On appeal, the Eighth Circuit affirmed this court’s interpretation of the “engaged in drilling
or re-working operations” language, stating, among other things, the following:
Finally, W.L. Summers’s leading treatise on oil and gas law sets forth the general principle
regarding drilling or reworking operations:
Various provisions of an oil and gas lease make it necessary to determine what
constitutes the beginning or commencement of a well or of drilling or reworking
operations.... The general rule is that actual drilling is unnecessary, but the location
of well sites, hauling lumber on the premises, erection of derricks, providing a water
supply, moving machinery on the premises and similar acts preliminary to the
beginning of the process of drilling, when performed with the bona fide intention
to proceed with diligence toward the completion of the well, constitute a
commencement or beginning of a well or drilling operations within the meaning of
the lease.
2 W.L. Summers, Oil and Gas § 15:19 (3d ed. 2008) (emphases added). Summers's general
principle further supports our interpretation of the phrase “engaged in drilling or reworking
operations.” Thus, the district court correctly interpreted the disputed lease language and
properly granted summary judgment in favor of Hess on the Andersons' quiet title claim.

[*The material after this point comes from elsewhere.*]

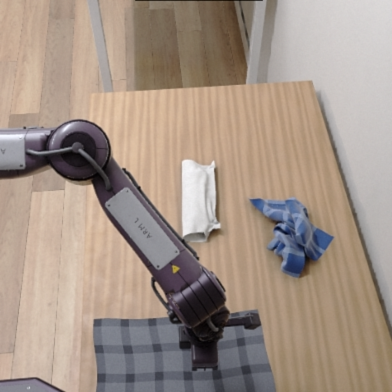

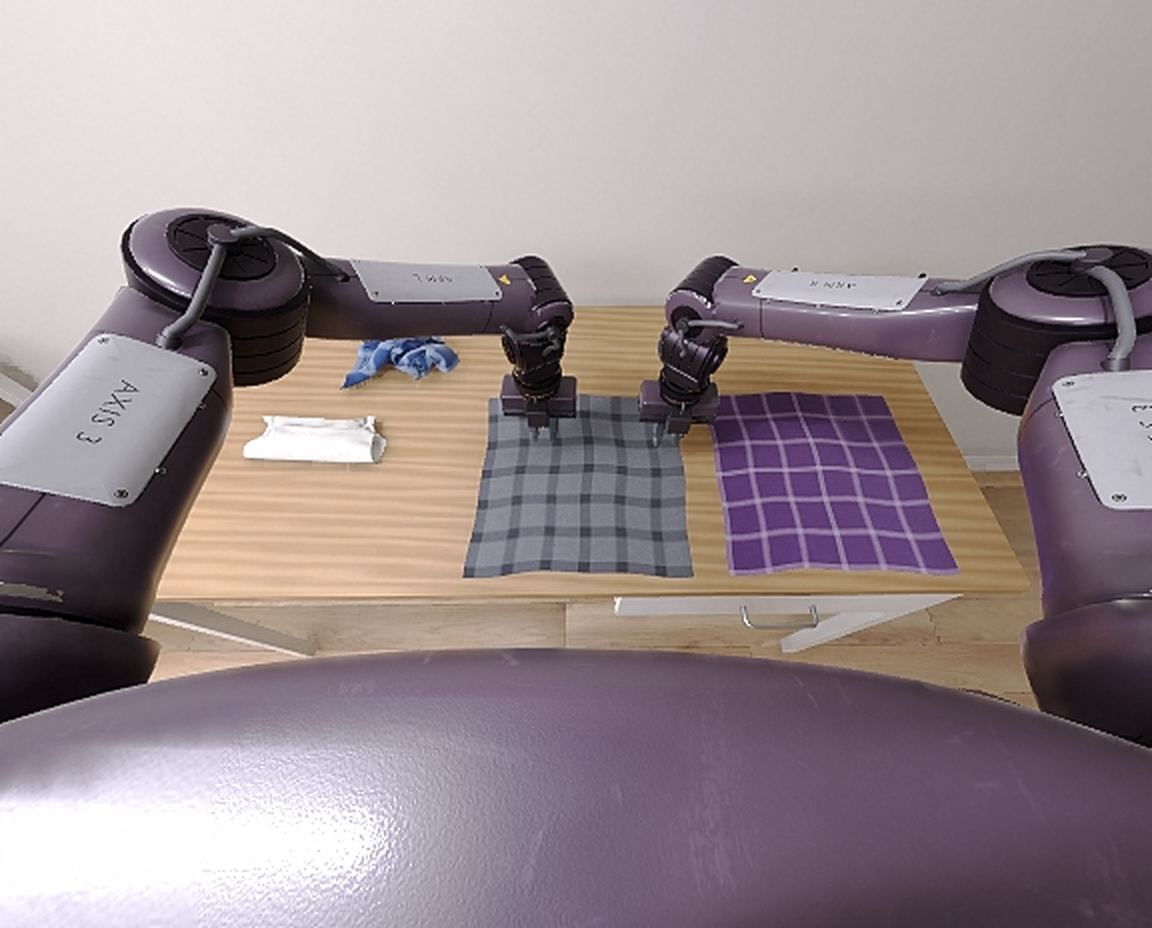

Anderson, 649 F.3d at 898 (italics added). Also, the Eighth Circuit refused a request to certify to
the North Dakota Supreme Court the question of how the lease language should be interpreted,
stating:
With respect to the question presented in this appeal, i.e., the meaning of the phrase
“engaged in drilling or reworking operations,” we decline to certify the Andersons’ question
because we do not believe that the issue is close. We further conclude that the North Dakota
Supreme Court has provided enough guidance regarding the meaning of the disputed lease
language to render our decision non-conjectural.

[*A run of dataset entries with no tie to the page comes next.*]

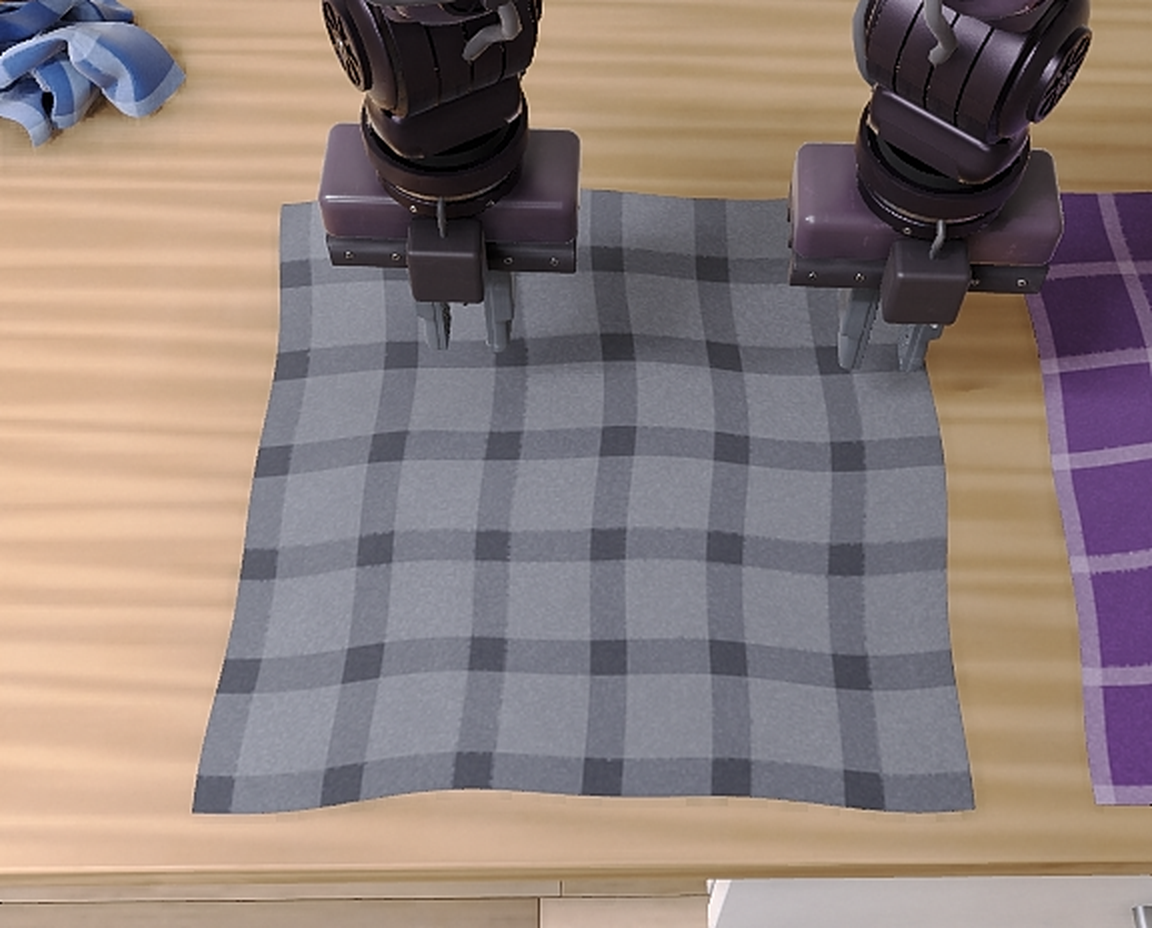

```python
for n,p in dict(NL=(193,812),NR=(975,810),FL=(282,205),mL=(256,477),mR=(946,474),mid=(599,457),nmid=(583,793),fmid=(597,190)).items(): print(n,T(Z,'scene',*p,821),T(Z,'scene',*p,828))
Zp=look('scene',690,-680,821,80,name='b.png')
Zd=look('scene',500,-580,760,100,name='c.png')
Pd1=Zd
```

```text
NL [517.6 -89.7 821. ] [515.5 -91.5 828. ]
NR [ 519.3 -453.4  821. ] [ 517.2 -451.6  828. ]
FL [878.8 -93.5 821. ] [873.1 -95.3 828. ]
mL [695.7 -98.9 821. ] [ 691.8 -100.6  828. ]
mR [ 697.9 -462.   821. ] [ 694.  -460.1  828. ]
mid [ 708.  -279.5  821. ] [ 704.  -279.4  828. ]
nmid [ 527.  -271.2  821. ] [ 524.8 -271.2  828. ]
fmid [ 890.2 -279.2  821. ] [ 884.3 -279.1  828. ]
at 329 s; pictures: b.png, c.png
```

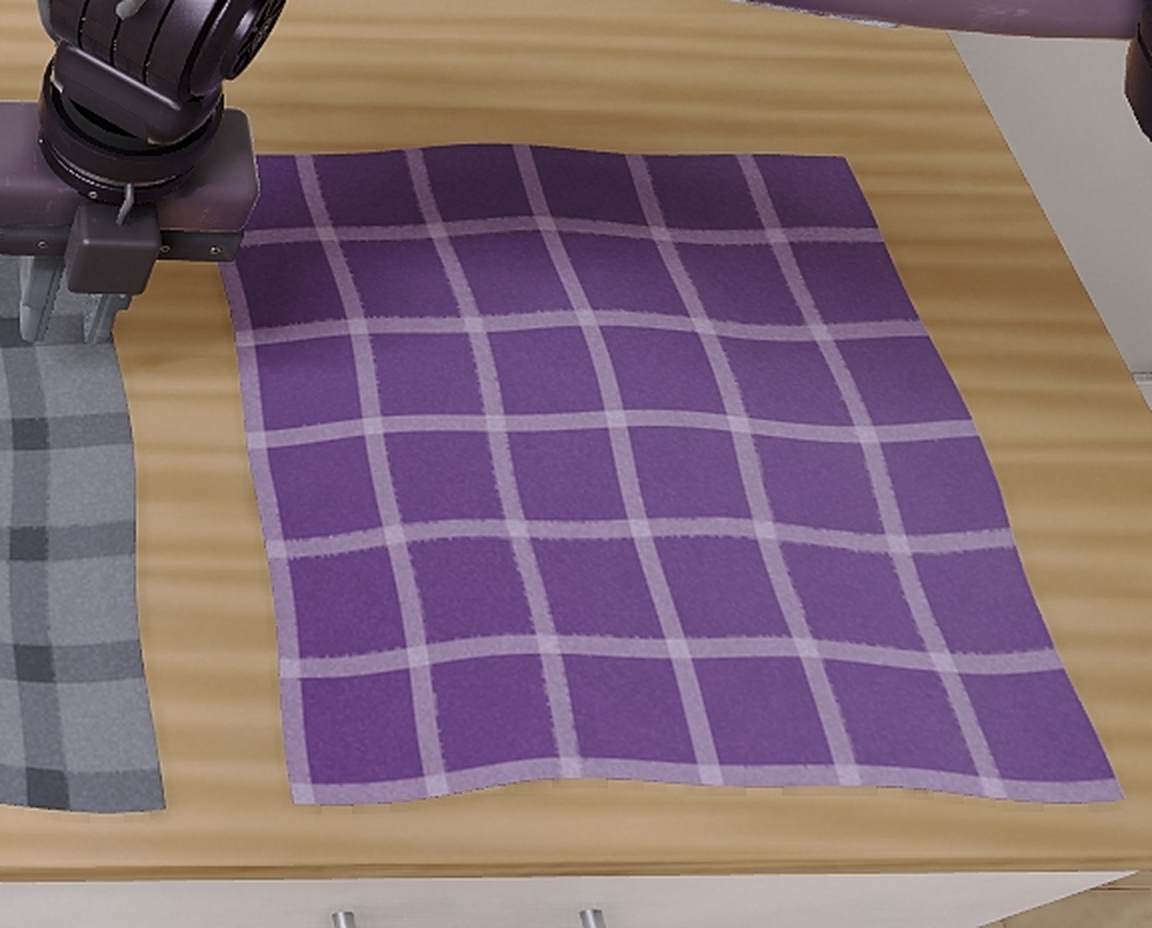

Id. at 895. Finally, in affirming this court’s decision, the only question the Eighth Circuit did not
address was whether Hess had engaged in “drilling operations” prior to expiration of the primary
term of the leases because plaintiffs conceded that point on appeal. The court stated:
7
The Andersons concede that Hess was engaged in drilling operations before the primary
terms expired. Thus, we need not address whether the preparatory activities in which Hess
engaged prior to the expiration of the primary terms constitute drilling operations.
Id. at 899 n.7.
B.
Defendants’ motion for summary judgment and the court’s grant of additional
time for discovery
Defendants filed an early motion for summary judgment contending that this court’s and the
Eighth Circuit’s decision in Anderson are controlling in this case. More particularly, defendants
contended that, even though drilling had not commenced until some six days after expiration of the
primary term, “drilling operations” were underway and the well was actually completed and started
producing some four months later. The activities that had taken place prior to expiration of the
primary term, according to defendants, included the obtaining of a well permit and other regulatory
approvals, surveying, site-specific engineering, staking, and some initial site construction work.

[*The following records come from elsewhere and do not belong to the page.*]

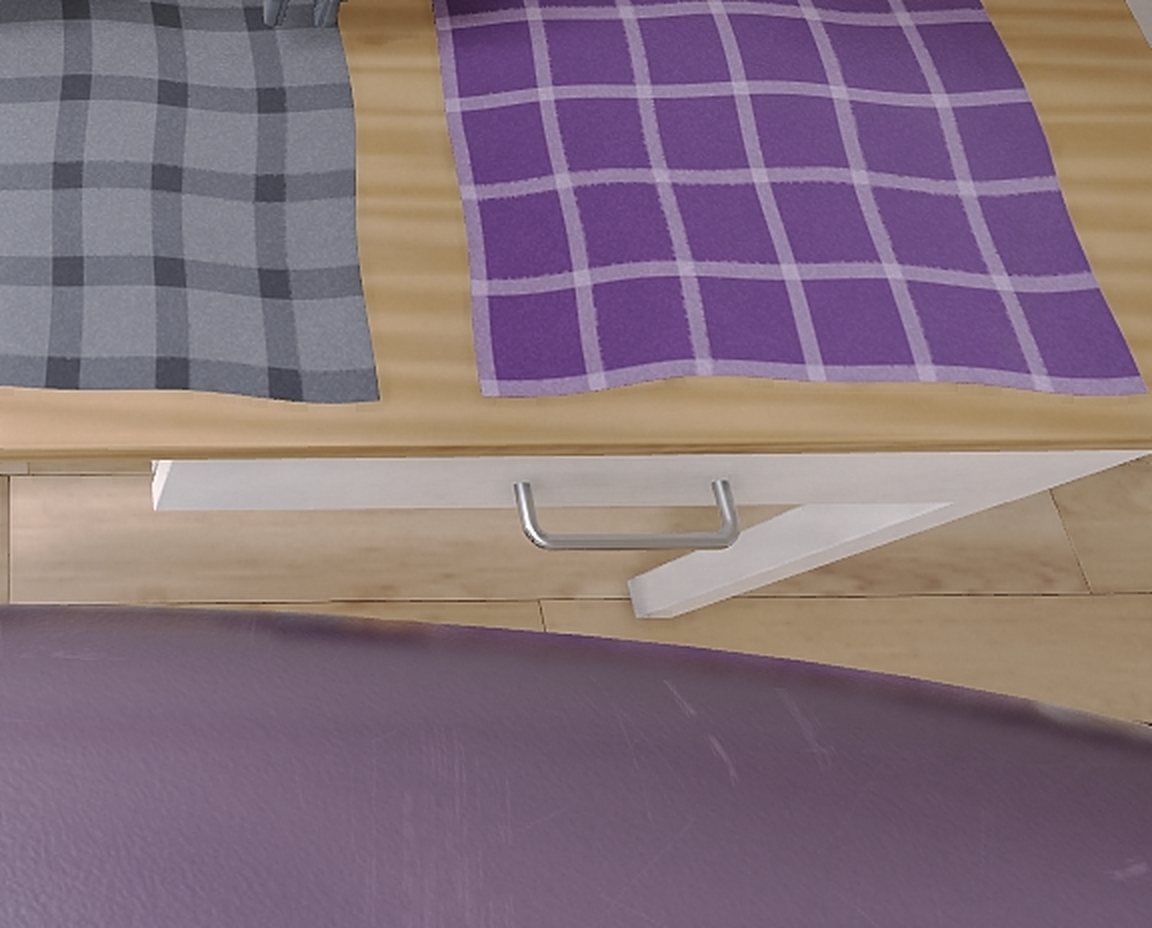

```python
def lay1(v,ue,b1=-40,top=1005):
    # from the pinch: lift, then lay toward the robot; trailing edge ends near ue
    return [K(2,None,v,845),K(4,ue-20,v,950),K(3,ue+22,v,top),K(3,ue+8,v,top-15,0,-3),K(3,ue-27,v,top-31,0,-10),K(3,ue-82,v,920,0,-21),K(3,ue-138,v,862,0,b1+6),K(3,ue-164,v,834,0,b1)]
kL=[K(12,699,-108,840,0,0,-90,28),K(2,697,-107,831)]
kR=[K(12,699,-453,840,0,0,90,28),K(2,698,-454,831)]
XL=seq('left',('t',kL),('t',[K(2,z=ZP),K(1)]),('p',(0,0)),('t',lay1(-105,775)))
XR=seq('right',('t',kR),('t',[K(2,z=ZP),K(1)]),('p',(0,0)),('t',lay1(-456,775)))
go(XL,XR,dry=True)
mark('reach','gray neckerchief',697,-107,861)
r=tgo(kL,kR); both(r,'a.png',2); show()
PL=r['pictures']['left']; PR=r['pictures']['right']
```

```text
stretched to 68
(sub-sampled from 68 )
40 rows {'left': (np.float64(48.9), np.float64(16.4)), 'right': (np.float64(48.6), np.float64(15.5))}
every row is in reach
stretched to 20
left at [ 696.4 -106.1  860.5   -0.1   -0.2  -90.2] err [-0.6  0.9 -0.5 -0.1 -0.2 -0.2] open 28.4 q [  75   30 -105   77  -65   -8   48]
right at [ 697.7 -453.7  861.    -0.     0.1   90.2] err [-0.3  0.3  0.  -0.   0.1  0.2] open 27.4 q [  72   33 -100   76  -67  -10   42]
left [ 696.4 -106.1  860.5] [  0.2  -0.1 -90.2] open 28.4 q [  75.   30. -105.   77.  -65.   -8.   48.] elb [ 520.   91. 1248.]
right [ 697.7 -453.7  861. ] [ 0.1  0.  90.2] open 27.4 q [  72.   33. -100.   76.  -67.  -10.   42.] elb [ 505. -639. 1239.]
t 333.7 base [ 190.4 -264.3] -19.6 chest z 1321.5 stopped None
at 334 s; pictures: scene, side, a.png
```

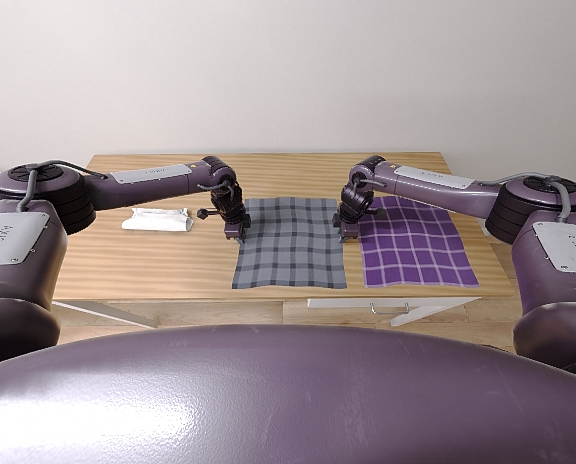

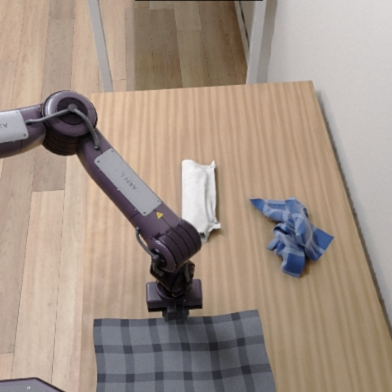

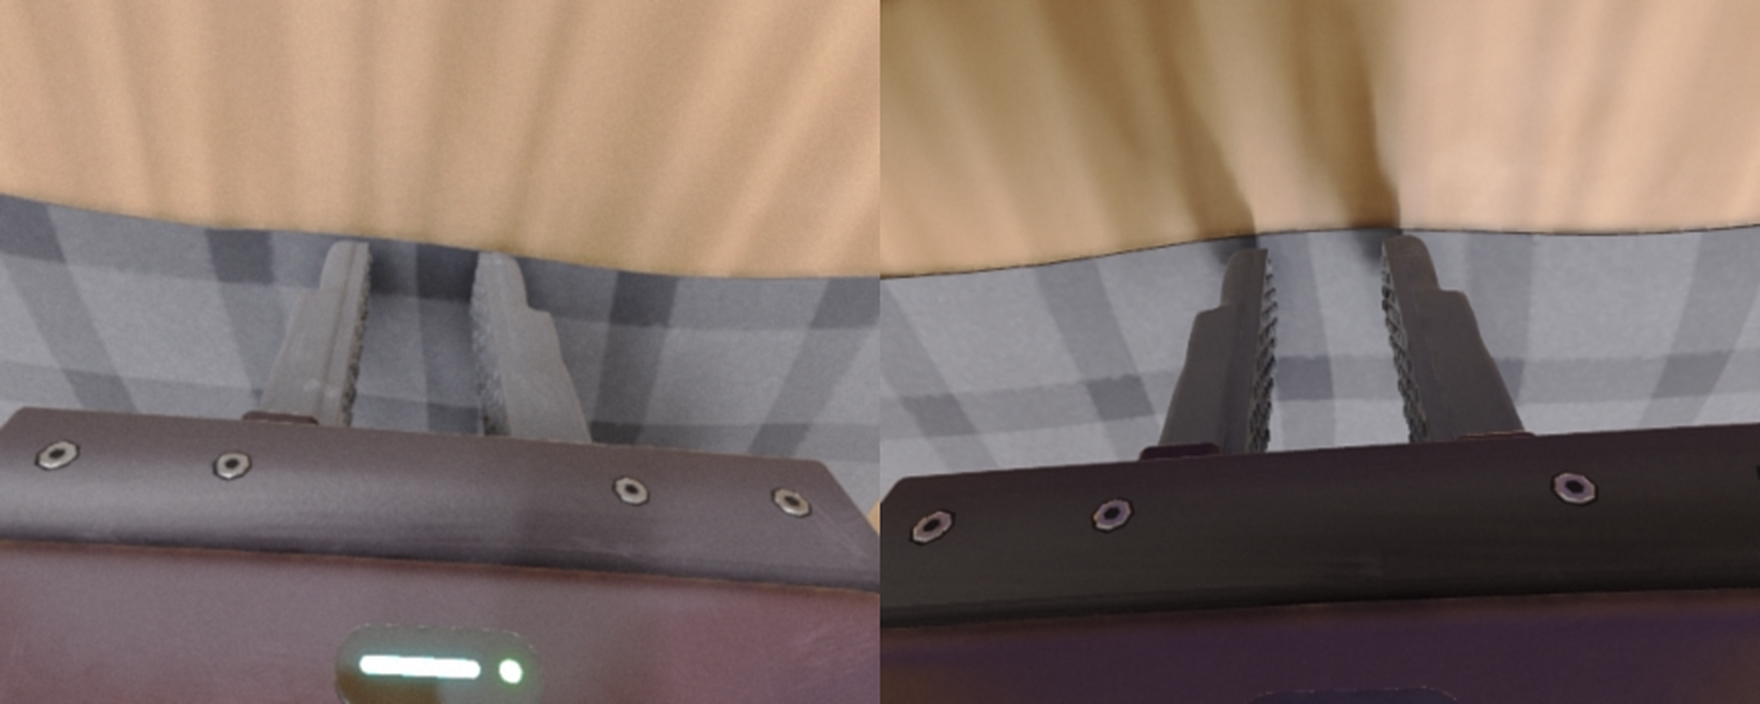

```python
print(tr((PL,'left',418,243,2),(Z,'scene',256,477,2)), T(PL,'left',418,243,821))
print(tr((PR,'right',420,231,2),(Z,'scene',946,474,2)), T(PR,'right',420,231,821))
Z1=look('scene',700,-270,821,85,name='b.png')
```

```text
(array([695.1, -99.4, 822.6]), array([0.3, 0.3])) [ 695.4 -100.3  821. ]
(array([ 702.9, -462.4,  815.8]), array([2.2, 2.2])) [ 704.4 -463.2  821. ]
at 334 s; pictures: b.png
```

In response to defendants’ motion, plaintiffs argued that Anderson was wrongly decided and
that the lease language required commencement of actual drilling prior to expiration of the primary
term to hold the leases or, in the alternative, that at least equipment capable of drilling the well to
completion needed to be present on site. Plaintiffs contended that they needed to complete
discovery to ascertain exactly what had taken place prior to expiration of the primary term and
whether defendants had proceeded in good faith and with diligent effort to complete the well. They
argued that much of this information was in the control of defendants and could not be
independently gathered. Plaintiffs specifically requested that they be given additional time under
Fed. R. Civ. P. 56(d) to discover and marshal the evidence they claimed was unavailable to them.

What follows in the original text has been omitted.